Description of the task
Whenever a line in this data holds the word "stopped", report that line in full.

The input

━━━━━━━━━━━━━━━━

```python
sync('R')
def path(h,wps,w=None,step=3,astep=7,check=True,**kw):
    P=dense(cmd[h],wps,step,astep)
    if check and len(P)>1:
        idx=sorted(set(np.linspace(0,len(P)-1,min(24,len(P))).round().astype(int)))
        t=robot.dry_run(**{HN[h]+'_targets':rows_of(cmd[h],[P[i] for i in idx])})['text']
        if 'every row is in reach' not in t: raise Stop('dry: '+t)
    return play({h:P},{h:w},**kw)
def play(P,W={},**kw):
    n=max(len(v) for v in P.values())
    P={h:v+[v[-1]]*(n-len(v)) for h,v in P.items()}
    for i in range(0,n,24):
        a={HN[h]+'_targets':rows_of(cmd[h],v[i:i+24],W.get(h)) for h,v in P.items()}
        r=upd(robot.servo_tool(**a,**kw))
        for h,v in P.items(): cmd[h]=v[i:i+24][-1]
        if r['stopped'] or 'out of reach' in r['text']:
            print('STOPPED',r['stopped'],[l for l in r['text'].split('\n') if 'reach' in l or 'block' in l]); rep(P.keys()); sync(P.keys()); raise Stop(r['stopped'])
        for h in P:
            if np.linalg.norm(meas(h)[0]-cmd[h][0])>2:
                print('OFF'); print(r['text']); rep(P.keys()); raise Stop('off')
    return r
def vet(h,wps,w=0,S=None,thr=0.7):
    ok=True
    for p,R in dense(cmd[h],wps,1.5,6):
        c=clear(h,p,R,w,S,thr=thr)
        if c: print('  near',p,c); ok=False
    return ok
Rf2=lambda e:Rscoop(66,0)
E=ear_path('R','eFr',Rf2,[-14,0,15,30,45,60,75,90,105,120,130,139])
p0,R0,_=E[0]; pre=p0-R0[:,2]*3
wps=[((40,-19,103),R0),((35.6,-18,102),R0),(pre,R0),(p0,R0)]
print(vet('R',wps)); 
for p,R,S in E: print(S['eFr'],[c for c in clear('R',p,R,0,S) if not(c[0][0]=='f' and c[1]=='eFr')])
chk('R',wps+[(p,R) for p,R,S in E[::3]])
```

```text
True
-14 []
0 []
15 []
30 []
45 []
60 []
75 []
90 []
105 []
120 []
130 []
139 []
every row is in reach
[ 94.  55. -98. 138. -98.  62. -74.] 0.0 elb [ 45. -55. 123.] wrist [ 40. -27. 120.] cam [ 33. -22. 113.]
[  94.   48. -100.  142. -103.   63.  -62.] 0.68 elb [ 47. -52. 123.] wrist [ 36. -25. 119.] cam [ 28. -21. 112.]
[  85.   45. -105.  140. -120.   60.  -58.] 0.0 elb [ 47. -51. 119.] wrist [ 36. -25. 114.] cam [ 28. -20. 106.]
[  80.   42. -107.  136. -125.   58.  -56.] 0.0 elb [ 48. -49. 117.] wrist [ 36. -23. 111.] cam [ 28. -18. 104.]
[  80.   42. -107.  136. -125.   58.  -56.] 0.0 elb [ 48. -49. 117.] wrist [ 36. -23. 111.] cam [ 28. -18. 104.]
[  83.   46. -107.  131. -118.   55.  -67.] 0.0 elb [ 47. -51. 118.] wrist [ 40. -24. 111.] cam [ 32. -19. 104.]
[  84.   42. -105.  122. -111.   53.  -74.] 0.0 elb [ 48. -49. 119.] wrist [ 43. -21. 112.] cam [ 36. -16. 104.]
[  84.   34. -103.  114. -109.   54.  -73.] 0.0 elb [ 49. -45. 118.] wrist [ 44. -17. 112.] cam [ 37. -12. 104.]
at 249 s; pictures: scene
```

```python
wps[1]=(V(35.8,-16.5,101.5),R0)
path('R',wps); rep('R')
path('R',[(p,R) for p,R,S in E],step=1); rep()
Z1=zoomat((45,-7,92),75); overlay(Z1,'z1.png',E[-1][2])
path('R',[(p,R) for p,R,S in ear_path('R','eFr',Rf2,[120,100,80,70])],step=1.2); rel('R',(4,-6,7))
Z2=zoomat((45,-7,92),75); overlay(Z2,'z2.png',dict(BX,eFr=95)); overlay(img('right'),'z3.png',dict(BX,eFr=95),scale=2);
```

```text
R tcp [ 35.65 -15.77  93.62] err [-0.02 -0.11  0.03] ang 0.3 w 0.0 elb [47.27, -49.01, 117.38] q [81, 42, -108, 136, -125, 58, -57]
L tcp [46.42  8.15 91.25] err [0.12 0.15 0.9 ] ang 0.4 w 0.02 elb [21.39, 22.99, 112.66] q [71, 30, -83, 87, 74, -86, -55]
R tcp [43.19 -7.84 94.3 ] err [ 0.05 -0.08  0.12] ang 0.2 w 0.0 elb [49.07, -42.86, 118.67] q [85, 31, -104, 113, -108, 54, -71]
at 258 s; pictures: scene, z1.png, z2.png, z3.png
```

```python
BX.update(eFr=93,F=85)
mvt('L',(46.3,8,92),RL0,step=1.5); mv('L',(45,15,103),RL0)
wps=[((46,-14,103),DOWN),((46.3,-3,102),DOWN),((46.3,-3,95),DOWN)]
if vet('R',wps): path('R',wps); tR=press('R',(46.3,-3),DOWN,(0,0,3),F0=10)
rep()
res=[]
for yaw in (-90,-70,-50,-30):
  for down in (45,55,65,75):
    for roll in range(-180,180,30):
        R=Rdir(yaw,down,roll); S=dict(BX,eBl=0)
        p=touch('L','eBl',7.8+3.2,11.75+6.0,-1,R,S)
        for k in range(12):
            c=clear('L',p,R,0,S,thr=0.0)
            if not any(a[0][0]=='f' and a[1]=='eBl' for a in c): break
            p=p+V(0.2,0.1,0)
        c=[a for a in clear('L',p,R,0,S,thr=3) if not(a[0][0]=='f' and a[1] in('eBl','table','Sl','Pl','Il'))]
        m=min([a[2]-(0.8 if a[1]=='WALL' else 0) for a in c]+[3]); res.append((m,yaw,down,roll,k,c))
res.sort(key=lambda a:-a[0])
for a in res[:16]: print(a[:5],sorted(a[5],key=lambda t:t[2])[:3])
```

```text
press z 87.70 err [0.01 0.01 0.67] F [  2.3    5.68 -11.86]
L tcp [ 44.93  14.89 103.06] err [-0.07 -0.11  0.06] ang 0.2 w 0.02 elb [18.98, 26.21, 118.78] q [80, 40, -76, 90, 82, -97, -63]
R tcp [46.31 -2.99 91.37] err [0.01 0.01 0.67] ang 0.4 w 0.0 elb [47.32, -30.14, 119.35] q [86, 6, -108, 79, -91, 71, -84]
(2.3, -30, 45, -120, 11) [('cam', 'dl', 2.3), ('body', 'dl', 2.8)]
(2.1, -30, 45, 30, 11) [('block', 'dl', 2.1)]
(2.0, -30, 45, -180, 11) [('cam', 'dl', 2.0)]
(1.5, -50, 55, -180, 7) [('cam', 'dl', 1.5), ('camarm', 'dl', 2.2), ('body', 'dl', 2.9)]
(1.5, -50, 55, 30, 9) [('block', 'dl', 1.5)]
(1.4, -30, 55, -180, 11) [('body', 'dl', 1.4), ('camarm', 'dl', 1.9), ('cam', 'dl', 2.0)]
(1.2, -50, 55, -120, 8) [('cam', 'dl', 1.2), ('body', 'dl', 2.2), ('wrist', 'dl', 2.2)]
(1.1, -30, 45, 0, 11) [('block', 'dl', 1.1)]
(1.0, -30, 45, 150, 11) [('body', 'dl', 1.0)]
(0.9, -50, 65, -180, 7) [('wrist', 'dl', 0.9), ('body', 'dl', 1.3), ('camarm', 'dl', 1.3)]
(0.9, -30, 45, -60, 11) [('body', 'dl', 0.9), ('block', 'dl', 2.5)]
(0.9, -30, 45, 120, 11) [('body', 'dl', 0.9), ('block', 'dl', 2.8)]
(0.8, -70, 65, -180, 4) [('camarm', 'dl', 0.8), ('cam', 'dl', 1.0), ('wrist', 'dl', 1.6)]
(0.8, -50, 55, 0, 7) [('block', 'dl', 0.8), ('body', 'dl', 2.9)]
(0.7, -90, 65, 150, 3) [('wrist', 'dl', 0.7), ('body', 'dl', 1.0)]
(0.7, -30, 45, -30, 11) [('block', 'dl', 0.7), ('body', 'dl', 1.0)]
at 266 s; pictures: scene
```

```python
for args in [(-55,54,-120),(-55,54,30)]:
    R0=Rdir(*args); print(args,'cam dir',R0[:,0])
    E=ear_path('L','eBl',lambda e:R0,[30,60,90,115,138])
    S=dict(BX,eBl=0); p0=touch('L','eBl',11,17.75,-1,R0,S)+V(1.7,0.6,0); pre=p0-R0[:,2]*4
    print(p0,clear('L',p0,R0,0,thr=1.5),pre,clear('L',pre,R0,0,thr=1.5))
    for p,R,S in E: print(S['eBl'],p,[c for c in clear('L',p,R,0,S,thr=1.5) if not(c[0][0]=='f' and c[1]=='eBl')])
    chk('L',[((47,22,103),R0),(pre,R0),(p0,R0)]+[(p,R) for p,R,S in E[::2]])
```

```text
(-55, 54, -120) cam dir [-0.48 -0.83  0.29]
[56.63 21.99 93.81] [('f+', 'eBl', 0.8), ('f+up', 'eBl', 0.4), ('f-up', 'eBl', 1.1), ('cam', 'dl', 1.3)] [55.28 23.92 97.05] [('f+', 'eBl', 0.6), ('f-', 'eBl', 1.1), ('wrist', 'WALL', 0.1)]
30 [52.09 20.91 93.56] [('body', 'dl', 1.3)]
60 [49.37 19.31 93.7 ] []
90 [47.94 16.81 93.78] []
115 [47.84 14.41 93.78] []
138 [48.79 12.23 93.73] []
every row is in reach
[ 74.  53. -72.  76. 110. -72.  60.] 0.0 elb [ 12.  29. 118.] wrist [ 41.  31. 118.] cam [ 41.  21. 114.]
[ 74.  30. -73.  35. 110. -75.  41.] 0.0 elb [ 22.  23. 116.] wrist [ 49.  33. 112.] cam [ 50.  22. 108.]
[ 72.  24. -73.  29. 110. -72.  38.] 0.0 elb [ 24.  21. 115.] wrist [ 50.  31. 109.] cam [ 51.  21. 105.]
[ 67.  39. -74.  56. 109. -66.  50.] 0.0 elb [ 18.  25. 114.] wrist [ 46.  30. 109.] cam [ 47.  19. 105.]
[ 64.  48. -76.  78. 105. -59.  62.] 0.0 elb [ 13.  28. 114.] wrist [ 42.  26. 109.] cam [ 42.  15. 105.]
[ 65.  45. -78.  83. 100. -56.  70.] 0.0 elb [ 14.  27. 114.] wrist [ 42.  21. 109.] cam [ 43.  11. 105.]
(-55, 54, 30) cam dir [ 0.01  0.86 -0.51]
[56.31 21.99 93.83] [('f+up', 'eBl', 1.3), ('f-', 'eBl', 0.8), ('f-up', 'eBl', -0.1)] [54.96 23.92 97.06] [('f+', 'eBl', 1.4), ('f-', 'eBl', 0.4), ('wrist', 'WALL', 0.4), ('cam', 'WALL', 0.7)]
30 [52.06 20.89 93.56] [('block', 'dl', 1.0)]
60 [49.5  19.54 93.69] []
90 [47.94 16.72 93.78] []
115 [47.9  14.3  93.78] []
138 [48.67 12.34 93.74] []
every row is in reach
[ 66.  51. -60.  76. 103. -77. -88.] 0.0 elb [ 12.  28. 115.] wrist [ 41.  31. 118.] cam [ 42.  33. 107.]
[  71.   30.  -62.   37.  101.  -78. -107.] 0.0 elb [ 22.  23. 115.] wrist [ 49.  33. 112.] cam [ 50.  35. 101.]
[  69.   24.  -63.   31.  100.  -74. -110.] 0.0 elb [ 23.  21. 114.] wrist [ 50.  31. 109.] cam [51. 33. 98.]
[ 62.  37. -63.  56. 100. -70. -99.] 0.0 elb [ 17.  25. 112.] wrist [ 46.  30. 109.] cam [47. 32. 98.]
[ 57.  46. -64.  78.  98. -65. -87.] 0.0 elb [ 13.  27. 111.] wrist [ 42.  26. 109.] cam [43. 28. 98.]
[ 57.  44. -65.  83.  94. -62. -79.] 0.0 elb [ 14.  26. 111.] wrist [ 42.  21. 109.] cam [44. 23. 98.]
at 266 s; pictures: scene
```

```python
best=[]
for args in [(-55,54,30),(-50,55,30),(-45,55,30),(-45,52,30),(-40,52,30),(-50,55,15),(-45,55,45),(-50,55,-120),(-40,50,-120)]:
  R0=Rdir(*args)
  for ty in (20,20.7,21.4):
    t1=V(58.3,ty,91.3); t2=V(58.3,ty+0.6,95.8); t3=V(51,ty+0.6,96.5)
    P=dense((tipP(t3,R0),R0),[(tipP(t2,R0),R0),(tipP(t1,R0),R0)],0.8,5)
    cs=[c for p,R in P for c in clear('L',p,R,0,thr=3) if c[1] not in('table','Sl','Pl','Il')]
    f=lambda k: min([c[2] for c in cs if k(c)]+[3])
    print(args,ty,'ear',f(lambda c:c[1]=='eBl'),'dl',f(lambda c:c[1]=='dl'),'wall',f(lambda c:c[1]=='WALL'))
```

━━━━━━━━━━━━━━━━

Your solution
        if r['stopped'] or 'out of reach' in r['text']:
            print('STOPPED',r['stopped'],[l for l in r['text'].split('\n') if 'reach' in l or 'block' in l]); rep(P.keys()); sync(P.keys()); raise Stop(r['stopped'])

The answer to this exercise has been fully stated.